Open the plug at the bottom of the fuel bowl on the carb. You should have an immediate and CONTINUOUS gush of fuel. If it"s just dribbling or is intermitent, then something is restricting it. The tank vent could be clogged, the tank valve may be clogged, the fuel line restricted, the screen at the carb inlet elbow clogged or the float valve partially clogged or misadjusted.
Do these checks sytematically and you"ll find the root cause of your problem.
 

It's a 6v converted to a 12v. I don't think the gas cap is vented. I'll give your suggestions a try tomorrow and post the results. I appreciate the help.
 
If you have a VOM check the reistance of the coil primary. It should be ~3.2 ohms. If it"s ~1.6 ohms look for a resistor. If you can"t find one, that"s your problem
 
I have had a similar problem in two of my TO's. One had a lot of crud in the tank. On a full tank, there must have been enought preasure to push the gas. The sloshing of the gas while driving would sometimes keep the gas flowing. I took the tank off and found dirt,rust, hay chaff,even a lead fishing anchor, plus things that are unknown. The second one was I think was a combination of electrical and fuel. I flushed that tank after seeing the first one. That one also had a lot of crud in it. When you have a 60ish year old tractor, who knows what is in it.
 
swap out the coil, but if it's spitting and spurtering and you pull the choke and it gets worse then it's the condensor.
 

I checked the center spark plug on the distributor cap. The arc is bluish-white but not really fat, it's fairly spindly. I'm fairly new to fixing my own tractor. Can anyone tell me what the resistor should look like if I'm dealing with a 6v coil? Or the inline fuel filter? Here's a shot of the left side of the engine in case it helps:

aJ1l1.jpg


It ran for about an hour today before the problem started again. I popped the fuel cap but didn't notice a difference. Here's a pic of it:

S46fQ.jpg


I also started unscrewing the bottom of this bowl (circled in red where I was unscrewing):

cBNWc.jpg


But it started gushing all over my hand so I tightened it back up. It's all clear and smells of fuel, I don't think there's any water in the bowl.
 
The resistor is needed if you have a 12V electrical system and a 6V (~1.6 ohm coil primary resistance) coil, It should be on the wire that goes to the coil from the solenoid or the key switch.

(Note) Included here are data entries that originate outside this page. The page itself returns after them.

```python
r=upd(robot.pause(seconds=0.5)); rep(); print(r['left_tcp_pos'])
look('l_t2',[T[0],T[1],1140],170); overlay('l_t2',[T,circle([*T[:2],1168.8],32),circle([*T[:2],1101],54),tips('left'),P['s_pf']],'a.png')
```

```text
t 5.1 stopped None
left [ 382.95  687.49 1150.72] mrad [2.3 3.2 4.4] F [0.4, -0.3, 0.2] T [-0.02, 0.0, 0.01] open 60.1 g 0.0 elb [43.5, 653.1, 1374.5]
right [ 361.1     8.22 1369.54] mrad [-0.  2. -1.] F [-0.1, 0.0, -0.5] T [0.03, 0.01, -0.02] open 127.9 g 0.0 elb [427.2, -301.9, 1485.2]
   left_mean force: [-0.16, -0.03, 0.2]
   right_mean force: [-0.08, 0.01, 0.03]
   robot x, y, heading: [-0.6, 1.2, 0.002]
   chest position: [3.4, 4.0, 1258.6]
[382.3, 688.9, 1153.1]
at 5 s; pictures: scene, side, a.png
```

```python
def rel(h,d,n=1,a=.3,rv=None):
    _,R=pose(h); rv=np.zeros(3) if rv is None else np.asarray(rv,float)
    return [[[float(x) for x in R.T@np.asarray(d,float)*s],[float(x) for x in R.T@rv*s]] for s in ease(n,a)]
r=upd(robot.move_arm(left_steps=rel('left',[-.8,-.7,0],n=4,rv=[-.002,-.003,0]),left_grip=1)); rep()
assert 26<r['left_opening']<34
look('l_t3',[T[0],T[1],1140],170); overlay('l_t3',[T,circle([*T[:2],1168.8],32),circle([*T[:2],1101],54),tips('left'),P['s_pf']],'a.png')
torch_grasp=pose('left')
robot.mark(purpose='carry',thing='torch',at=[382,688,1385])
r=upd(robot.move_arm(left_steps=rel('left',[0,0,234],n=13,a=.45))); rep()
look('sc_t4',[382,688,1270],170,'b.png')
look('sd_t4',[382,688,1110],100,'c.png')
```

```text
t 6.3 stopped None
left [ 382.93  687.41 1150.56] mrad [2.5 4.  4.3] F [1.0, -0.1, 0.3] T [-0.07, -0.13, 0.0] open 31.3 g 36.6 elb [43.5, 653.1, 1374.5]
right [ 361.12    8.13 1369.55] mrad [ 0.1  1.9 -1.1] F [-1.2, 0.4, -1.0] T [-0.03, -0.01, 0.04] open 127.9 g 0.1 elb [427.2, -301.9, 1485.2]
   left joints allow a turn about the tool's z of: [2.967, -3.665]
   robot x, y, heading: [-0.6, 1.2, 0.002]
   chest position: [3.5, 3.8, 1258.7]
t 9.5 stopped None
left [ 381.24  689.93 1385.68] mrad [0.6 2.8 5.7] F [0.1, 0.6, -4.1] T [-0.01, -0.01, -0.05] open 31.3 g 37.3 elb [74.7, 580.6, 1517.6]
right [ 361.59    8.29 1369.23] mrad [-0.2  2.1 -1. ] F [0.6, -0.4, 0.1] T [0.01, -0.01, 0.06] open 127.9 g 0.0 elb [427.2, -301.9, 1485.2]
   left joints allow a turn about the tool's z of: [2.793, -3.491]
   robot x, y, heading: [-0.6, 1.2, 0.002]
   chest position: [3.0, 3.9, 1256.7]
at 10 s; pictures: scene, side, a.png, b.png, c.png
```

Before you remove the sediment bowl, you need to turn off the tank valve.
 
I have a 1957 TO-35 with 12 electrical system.
I have attached pictures of my fuel tank cap, note it has a vent hole in the top, original cap.

also i replaced my coil, with a bit hotter coil, made the tractor start and run better.

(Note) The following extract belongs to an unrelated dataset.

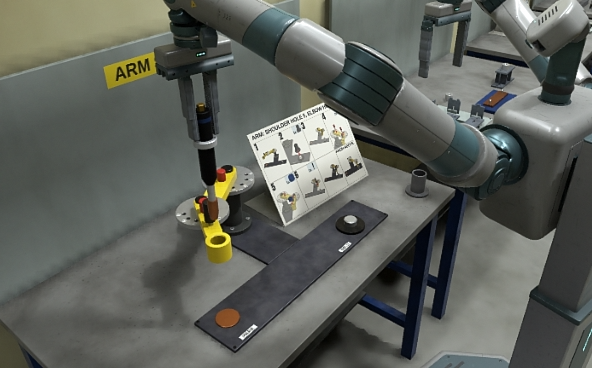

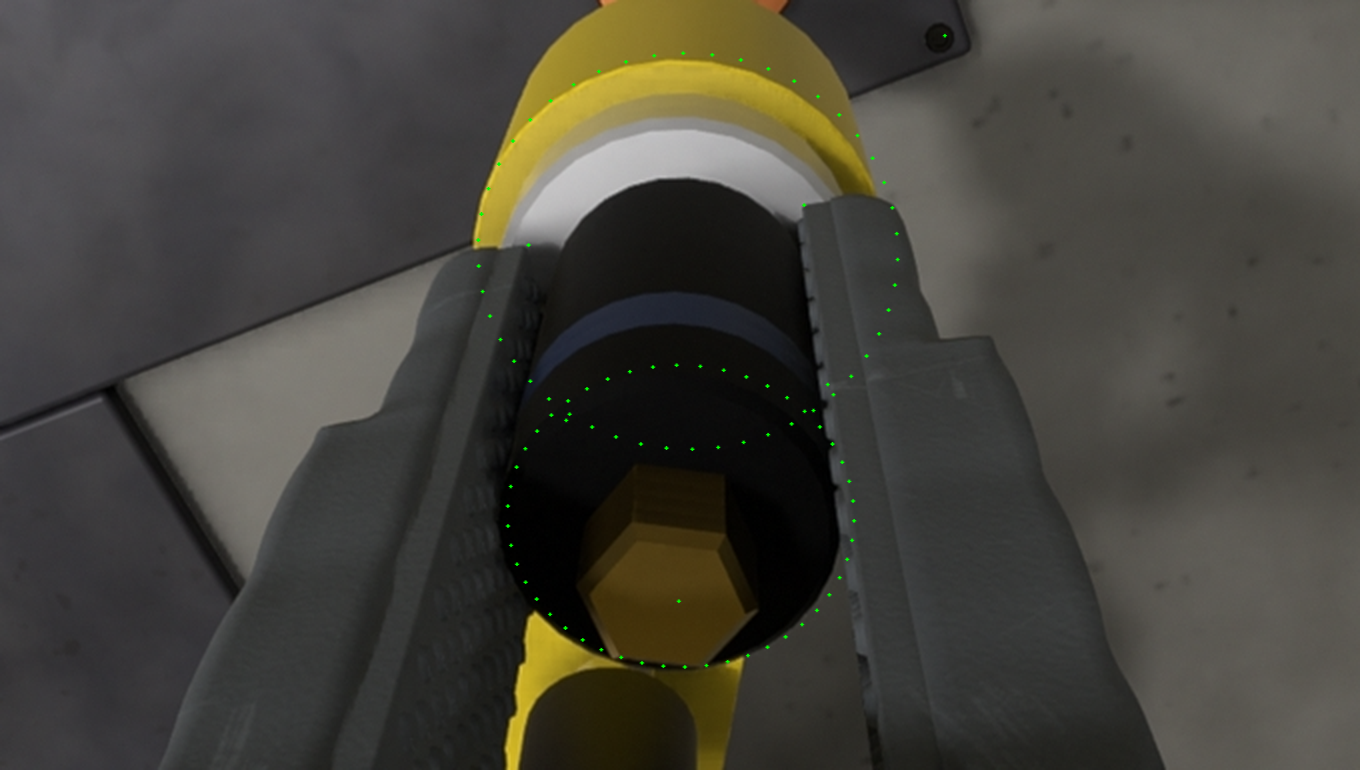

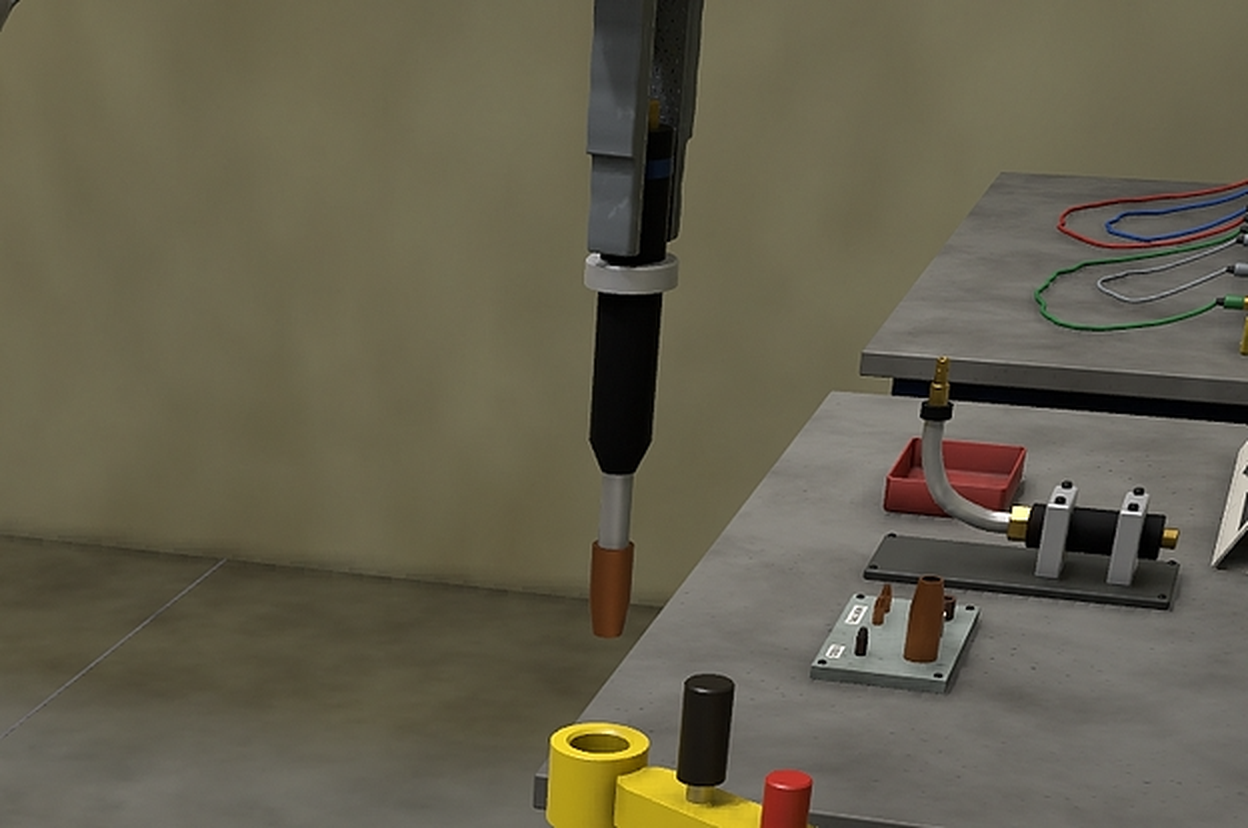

also installed a metal inline fuel filter, between fuel cutoff and carb, that has been a big improvement in good clean fuel to carb. There is bad stuff living and growing in those oll fuel tanks.

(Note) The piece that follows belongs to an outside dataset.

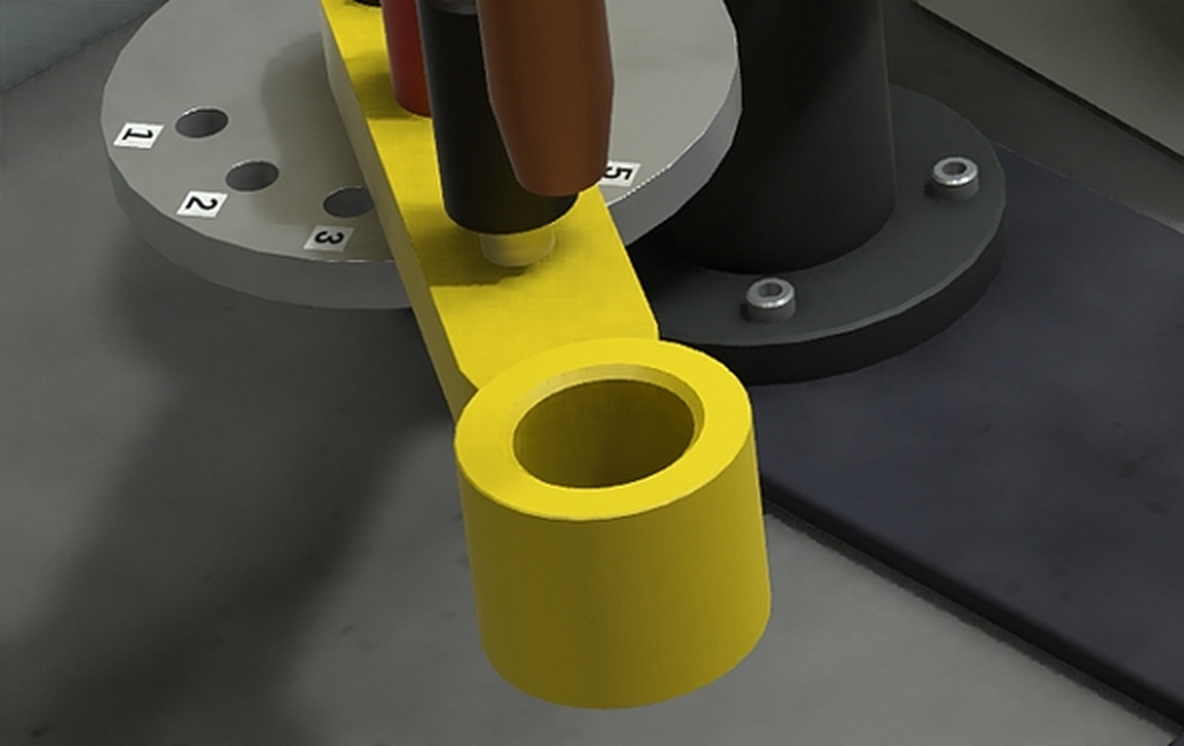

also, only use non ethonal fuel and autolite 386 plugs, i never had much luck with champion plugs.
a67123.jpg

a67124.jpg
 
Next time it does it, open the drain at the bottom of the carb and see if gas comes out quickly, like a man peeing after two beers. If it dribbles, like prostate trouble, remove the inline filter and try again. Even if new, it might be the problem.
 
Thanks for the helpful info guys, I'm going to pick up a new ignition coil, fuel filter, spark plugs and oil filter and try to swap those out this weekend, the last guy who owned the tractor didn't take good care of it and it likely needs all of these.

Also going to pick up the service manual but it's a little steep ($85). Anyone know what size fuel filter I need for a gasoline engine? (1/4", 3/8" or 5/16")
 
Probably you want to do all the work at once, but it would be really interesting if you could make one change at a time and check it.
 
Was finally able to get out and run the tractor for awhile (been raining). Swapped out the starter coil and spark plugs and she seems to be running better. Ran it for about 1.5 hours with no problems. I'll run it another couple hours today and see how it goes. Thanks for the help!